Have used this Simple PIR Circuit as a sort PIR component
tester but am thinking about a tester that also includes
a transistor.


The simple circuit is one found on line. The PIR to BC547
to LEDs is an extension of that based on one found at
PIR_to_Transistor_to op_amp

The question is: Is the R4 resistors necessary?
It seems like R3 is limited the flow of current from the positive rail.
But not sure it would protect the LEDs.
Thanks.
Allen in Dallas

 

In this one the LEDs will always be ON. Do you see why?

 

That circuit makes no sense to me.

 

The PIR is connected to the transistor, but the transistor is not connected to the LEDs. The LEDs are connected to the battery with the R4 current-limiting resistors and they light all the time.
If the LEDs are 5mm ordinary red 1.8V ones then they are burned out with a current that is (9V - 1.8V)/220 ohms= 32.7mA each. They are usually 20mA each.

 

Assuming that PIR output is driven high not just with a pull up R a modified print is shown.

 

Hello SamR, AudioGuru, and electricSpidey,

Is my face red.
Was trying to use the transistor as a connection between voltage and ground instead of a switch on the ground rail. Breadboarded the schematic and it stayed on all the time because the Q1 was not deployed as an on/off.
View attachment 203933
This one works.
Also the 100k ohm resistor is not only not needed but
if included prevents the LEDs from lighting.

Assuming that PIR output is driven high not just with a pull up R a modified print is shown.View attachment 203937

Hello Bernard,

Thanks for the redraw. So the 10k between the PIR and ground is not necessary and should increase value of the other two resistors.
This is the schematic applied to a prototype board. Since it is planned to do a bunch
of these w 555 timers for closets and stairs reducing the number of
components will reduce the size of the PCBs.
Allen in Dallas

 

I'm curious, do you test your circuits on breadboard before planning these final boards?

I only ask because people seem to have a problem driving loads from PIR modules, instead of logic inputs.

 

I'm curious, do you test your circuits on breadboard before planning these final boards?

I only ask because people seem to have a problem driving loads from PIR modules, instead of logic inputs.

The PIR used here is an old one designed to drive old fashioned TTL logic that needs a low input current when it is logic high (and the high is only 3.3V) but needs a high input current when it is logic low.

 

Hello AAC Forum, Audioguru and ElectricSpidey,
The method used is to do a schematic, then bread board from the schematic and then a prototype PCB from the breadboard.

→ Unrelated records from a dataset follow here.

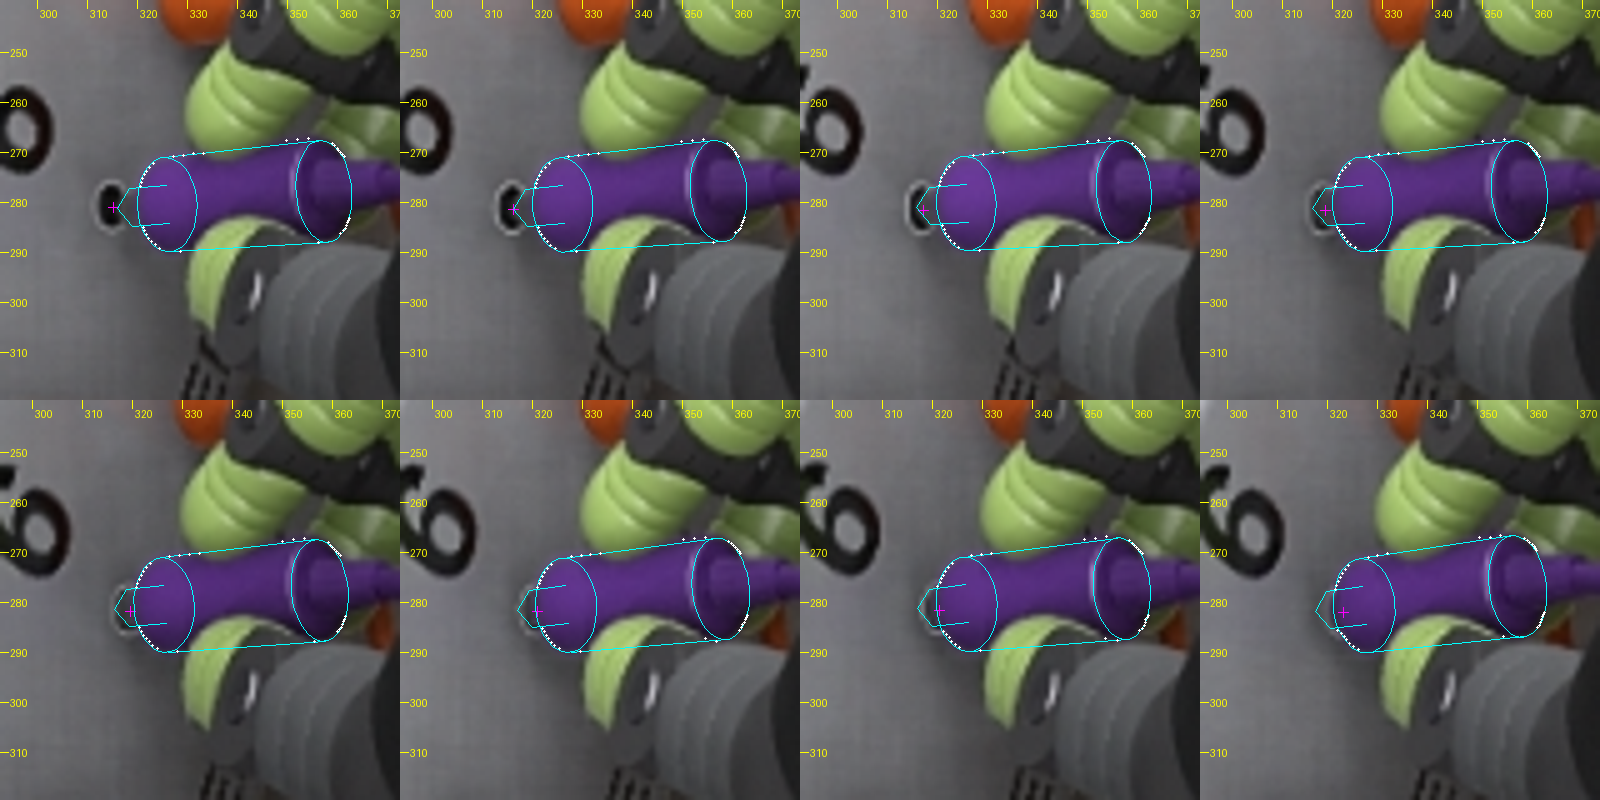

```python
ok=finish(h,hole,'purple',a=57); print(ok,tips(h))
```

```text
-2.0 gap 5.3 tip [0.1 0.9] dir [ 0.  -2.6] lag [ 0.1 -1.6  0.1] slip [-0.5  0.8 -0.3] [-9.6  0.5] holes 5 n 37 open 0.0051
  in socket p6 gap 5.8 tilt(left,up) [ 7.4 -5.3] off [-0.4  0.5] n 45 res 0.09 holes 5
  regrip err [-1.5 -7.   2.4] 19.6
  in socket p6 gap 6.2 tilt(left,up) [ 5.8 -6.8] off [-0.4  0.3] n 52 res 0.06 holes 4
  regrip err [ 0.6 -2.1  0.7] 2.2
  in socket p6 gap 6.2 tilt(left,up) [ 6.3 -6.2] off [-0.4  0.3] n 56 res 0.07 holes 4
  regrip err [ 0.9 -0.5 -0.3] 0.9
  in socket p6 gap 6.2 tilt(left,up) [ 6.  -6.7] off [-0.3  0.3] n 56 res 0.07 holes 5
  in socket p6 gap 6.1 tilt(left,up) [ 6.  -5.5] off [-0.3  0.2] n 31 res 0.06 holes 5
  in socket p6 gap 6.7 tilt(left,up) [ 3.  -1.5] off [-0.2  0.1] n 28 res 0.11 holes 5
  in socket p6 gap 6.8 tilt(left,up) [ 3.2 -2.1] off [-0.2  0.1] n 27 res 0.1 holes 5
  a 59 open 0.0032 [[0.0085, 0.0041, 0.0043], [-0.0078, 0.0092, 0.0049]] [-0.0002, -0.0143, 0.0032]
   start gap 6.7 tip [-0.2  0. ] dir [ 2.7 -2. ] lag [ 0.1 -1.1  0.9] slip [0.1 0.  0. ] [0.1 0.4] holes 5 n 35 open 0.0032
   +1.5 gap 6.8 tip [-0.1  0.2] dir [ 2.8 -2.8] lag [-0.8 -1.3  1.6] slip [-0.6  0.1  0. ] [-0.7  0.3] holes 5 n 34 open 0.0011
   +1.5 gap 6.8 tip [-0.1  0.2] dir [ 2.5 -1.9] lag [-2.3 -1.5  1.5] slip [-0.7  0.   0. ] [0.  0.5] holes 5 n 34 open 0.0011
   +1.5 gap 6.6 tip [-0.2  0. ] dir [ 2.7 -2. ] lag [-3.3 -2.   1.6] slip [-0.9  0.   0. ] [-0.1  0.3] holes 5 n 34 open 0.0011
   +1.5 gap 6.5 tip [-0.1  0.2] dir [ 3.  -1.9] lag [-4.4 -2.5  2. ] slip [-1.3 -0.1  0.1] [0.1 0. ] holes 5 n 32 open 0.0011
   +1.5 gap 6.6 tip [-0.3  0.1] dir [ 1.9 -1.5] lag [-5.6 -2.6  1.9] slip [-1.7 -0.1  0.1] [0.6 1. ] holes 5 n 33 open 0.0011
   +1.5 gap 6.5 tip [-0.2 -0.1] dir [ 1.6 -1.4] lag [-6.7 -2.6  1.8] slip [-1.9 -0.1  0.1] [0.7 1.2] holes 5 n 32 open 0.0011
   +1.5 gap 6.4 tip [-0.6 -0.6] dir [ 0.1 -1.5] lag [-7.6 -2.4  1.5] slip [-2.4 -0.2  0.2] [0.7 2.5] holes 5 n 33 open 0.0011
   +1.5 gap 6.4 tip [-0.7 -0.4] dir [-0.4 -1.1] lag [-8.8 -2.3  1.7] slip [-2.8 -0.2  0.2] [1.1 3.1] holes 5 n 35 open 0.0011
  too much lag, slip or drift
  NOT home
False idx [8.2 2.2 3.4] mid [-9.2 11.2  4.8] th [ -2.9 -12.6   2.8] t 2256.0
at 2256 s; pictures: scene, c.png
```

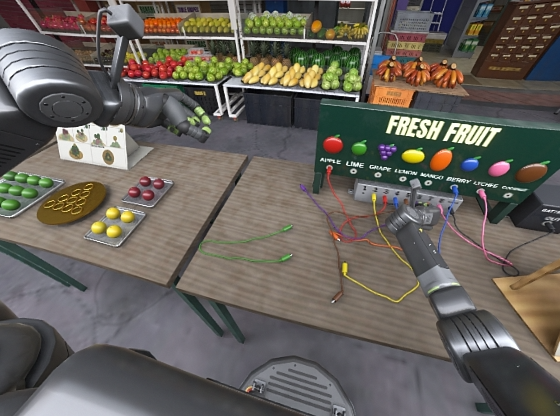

This circuit, PIR to transistor, is sort of the front end of a project which uses a to transistor, instead of turning on three LEDs, triggers a 555 timer:
PIR Sensor (Motion detector) to 555 timer to LED array
Because there are dozens of these lights planned, the prototype with the timer is moved to a custom, multi-layer PCB.
The bread board takes 20 square inches. The prototype takes 8 sq inches. The custom PCB takes 1.5 sq. inches.

The schematic to breadboard is the easiest because the application of the circuit logic to a breadboard w/o soldering is faster and easier to troubleshoot and fix. The toughest transition is from breadboard to prototype PCB. There are lots of jumper wires and the logic gets lost. And if a non sequitur is encountered desoldering and resoldering is involved in the refactor.

When the prototype board works, like the one marked PIR Sensor to 555Monstable to LEDs displayed in the forum thread linked to above, then a custom PCB is designed using a software called DipTrace. Have used Eagle CAD and several others but as timing consuming as Dip Trace is, it is still more intuitive and easier to use than any of the half dozen PCB layout programs trialed.

The PIR used here is an old one designed to drive old fashioned TTL logic that needs a low input current when it is logic high (and the high is only 3.3V) but needs a high input current when it is logic low.

Not hundred percent sure what this means. I do know I have used the larger PIR, HC-SR505 which has adjustments for distance sensitivity and the length of time the PIR sends a signal. The little brother HC-SR501 is smaller and has no adjustments. Both, when their comparator is tripped, send out a +3V signal.

A PIR was used to trigger an MP3 player and 30 watt amplifier. Scares the crap out of trick or treaters in October.,
I posted it at Completed Projects Index but it looks like it got erased. PIR to MP3 player is a link to that project at Instructables.

Thanks.

Allen in Dallas

 

I noticed in post #6 you still have R1 in the circuit, are you sure you want to keep that?

The reason I ask is because it may function with one PIR but not every PIR, so if building a "test" board, you may want to ditch R1 and just test at the voltage range of the PIR in test.

 

The HC-SR505 PIR datasheet also says its output voltage and output current are fairly low.
Then does the little transistor have enough base current for it to turn on the 3 LEDs?

 

Seems that the PIR output comes from a 3.3V source thru a 1k to the output, limiting the base current to about 2.7 mA. or about 10 mA / LED.

 

Hello AAC forum, Electric Spidey, AudioGuru and Bernard,

Electric Spidey:
In post #10

in post #6 you still have R1 in the circuit, are you sure you want to keep that?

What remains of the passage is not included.